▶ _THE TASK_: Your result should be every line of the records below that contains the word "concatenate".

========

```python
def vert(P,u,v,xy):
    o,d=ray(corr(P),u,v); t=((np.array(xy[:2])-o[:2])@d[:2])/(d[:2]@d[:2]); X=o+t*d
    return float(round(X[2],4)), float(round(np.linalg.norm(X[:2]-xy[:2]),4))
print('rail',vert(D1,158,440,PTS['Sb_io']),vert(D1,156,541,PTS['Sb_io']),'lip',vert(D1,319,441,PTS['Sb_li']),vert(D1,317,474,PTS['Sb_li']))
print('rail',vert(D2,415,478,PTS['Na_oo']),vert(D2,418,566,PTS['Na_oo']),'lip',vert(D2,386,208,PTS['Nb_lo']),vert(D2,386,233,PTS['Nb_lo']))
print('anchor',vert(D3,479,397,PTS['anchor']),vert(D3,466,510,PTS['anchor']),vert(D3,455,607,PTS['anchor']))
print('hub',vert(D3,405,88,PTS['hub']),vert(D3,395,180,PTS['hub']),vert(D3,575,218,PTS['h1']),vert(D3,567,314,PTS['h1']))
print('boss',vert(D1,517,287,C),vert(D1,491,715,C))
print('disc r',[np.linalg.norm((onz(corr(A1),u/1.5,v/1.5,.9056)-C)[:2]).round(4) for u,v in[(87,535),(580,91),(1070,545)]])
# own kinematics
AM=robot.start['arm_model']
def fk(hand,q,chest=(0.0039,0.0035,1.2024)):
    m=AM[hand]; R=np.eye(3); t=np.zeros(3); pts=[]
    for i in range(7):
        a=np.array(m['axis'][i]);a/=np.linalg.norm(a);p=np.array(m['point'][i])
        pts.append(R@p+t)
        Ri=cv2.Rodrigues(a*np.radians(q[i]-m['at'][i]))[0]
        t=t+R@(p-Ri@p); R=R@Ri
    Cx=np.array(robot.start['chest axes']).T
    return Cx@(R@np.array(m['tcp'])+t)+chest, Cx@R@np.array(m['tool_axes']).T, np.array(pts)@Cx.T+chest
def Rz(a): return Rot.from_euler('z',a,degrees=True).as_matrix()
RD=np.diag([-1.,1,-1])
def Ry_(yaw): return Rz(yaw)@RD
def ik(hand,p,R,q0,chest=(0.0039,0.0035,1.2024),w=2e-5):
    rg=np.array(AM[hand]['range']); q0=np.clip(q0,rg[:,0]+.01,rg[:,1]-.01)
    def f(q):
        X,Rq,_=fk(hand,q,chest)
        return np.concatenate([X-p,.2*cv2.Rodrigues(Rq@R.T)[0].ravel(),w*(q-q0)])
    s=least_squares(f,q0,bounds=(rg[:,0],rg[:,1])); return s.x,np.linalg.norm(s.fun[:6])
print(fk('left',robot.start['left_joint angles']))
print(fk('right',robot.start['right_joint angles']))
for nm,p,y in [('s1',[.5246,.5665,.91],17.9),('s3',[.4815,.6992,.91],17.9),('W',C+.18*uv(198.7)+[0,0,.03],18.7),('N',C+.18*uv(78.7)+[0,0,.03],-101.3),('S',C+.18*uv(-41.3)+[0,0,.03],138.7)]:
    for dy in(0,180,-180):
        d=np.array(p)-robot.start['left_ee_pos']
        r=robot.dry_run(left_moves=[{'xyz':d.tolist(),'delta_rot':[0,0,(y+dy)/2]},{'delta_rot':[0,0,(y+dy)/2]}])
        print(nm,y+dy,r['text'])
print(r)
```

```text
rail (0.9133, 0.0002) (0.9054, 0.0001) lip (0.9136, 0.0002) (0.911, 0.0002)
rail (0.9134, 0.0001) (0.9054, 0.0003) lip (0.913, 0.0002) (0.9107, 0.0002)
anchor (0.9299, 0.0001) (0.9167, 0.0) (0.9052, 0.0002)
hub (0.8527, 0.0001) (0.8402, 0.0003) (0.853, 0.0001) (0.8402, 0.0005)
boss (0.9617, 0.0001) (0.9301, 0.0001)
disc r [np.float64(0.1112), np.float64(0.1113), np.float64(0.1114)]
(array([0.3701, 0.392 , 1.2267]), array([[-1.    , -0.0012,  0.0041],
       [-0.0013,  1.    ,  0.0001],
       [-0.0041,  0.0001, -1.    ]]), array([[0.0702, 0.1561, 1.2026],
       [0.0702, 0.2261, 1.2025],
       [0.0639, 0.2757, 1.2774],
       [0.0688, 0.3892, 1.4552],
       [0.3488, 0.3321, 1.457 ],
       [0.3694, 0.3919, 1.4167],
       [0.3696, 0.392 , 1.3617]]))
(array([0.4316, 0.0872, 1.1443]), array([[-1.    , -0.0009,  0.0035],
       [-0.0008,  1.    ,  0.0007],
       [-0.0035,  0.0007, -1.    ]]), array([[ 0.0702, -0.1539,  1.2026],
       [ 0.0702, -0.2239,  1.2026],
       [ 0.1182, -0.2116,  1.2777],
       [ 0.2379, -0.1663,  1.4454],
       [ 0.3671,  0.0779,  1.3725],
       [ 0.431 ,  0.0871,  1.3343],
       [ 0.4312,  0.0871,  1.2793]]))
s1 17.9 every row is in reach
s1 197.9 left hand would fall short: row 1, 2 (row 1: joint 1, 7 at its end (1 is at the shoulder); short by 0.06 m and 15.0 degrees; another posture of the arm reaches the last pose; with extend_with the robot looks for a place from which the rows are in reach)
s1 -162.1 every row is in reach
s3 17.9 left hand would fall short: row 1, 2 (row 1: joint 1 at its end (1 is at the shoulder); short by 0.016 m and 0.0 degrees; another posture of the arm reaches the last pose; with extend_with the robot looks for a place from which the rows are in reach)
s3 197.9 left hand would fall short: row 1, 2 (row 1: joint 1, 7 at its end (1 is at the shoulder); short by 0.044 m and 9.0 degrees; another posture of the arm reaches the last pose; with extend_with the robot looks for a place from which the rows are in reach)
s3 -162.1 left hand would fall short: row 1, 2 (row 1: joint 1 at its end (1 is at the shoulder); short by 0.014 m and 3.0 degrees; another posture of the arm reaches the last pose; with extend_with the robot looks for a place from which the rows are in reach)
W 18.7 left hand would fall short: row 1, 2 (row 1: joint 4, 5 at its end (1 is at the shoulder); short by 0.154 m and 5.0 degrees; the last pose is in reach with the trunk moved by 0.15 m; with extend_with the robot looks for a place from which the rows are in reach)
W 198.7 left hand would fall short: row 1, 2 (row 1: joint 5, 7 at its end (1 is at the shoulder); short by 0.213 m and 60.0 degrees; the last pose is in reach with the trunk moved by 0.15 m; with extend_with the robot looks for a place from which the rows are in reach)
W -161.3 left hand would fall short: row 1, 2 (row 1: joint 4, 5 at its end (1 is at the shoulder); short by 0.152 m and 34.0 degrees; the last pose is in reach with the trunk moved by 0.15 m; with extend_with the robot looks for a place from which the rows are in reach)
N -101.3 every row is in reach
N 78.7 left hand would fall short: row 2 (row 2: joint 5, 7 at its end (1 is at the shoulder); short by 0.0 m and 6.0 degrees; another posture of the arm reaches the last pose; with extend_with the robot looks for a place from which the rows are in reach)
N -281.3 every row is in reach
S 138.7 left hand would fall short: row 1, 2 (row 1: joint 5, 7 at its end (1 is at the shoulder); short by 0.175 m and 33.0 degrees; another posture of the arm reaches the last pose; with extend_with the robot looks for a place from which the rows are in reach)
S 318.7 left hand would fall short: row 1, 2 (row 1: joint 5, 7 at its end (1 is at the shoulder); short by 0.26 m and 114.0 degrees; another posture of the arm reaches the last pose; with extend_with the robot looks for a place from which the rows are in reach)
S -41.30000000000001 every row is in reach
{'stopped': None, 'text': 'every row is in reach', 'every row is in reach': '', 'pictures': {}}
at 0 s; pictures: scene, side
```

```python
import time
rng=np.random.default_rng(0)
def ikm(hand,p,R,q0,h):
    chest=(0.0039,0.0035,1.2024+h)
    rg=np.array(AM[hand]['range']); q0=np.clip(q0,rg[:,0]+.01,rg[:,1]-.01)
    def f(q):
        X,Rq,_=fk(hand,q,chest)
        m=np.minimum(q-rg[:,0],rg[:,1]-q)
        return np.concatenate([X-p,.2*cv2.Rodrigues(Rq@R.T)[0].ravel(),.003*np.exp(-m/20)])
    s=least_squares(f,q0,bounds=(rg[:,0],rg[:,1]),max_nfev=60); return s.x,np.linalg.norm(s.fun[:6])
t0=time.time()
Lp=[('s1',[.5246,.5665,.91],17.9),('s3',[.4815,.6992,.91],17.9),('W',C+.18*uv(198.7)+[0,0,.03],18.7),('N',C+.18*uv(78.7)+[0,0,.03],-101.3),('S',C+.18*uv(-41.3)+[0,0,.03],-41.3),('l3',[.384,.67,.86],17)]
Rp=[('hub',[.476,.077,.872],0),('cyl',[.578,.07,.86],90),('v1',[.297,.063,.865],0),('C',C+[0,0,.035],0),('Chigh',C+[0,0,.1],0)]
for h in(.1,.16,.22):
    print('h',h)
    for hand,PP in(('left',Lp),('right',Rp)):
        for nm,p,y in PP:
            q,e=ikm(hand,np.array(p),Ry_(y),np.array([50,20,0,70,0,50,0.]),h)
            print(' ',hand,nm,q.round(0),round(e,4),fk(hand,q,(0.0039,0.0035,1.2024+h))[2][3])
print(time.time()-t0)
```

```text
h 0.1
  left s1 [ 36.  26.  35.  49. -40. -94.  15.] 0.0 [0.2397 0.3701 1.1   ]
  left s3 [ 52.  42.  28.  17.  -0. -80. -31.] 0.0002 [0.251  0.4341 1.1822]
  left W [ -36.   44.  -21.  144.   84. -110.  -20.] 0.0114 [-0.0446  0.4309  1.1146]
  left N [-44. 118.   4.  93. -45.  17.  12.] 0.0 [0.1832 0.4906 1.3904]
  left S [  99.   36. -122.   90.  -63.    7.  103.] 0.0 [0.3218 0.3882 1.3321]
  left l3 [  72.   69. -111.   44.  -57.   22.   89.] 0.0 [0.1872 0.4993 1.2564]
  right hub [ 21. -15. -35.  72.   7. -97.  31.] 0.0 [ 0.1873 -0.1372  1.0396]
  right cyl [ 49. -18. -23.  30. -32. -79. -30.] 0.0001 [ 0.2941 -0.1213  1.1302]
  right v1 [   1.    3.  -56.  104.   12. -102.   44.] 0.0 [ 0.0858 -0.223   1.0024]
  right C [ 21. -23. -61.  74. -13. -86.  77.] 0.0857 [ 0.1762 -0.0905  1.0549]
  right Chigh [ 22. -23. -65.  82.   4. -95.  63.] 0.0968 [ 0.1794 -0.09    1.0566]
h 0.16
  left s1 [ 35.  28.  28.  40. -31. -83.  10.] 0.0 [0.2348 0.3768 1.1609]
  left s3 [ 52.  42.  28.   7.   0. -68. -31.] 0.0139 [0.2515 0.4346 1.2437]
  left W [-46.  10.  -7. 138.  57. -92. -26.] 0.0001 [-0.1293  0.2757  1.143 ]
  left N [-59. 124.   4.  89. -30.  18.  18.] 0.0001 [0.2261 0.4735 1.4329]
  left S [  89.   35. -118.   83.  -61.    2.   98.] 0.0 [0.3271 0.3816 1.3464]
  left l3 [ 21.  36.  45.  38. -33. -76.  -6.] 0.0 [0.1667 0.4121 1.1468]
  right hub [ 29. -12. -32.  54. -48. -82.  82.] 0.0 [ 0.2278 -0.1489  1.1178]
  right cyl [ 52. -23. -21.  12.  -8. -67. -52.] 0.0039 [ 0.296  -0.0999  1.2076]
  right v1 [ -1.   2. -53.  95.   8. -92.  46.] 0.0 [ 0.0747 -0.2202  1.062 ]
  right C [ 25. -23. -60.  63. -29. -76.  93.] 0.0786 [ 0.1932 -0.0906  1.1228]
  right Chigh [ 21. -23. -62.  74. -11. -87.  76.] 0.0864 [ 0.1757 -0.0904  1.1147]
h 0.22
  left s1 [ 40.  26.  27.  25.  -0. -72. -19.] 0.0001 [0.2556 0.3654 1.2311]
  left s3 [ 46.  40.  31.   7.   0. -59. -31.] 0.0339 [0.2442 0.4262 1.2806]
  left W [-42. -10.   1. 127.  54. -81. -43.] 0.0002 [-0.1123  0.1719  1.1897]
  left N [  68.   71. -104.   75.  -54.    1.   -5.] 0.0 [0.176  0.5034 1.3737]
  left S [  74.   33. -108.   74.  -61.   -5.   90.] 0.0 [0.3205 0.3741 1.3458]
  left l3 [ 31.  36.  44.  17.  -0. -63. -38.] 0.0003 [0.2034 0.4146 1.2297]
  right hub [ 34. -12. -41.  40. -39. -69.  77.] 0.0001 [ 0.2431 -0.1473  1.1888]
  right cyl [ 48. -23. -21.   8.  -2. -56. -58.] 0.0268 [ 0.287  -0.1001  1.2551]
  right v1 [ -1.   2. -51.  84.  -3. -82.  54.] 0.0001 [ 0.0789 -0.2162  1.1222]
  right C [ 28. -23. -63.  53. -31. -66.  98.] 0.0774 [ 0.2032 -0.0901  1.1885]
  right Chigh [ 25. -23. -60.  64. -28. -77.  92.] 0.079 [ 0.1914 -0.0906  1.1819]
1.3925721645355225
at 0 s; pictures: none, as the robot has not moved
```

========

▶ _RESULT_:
        return np.concatenate([X-p,.2*cv2.Rodrigues(Rq@R.T)[0].ravel(),w*(q-q0)])
        return np.concatenate([X-p,.2*cv2.Rodrigues(Rq@R.T)[0].ravel(),.003*np.exp(-m/20)])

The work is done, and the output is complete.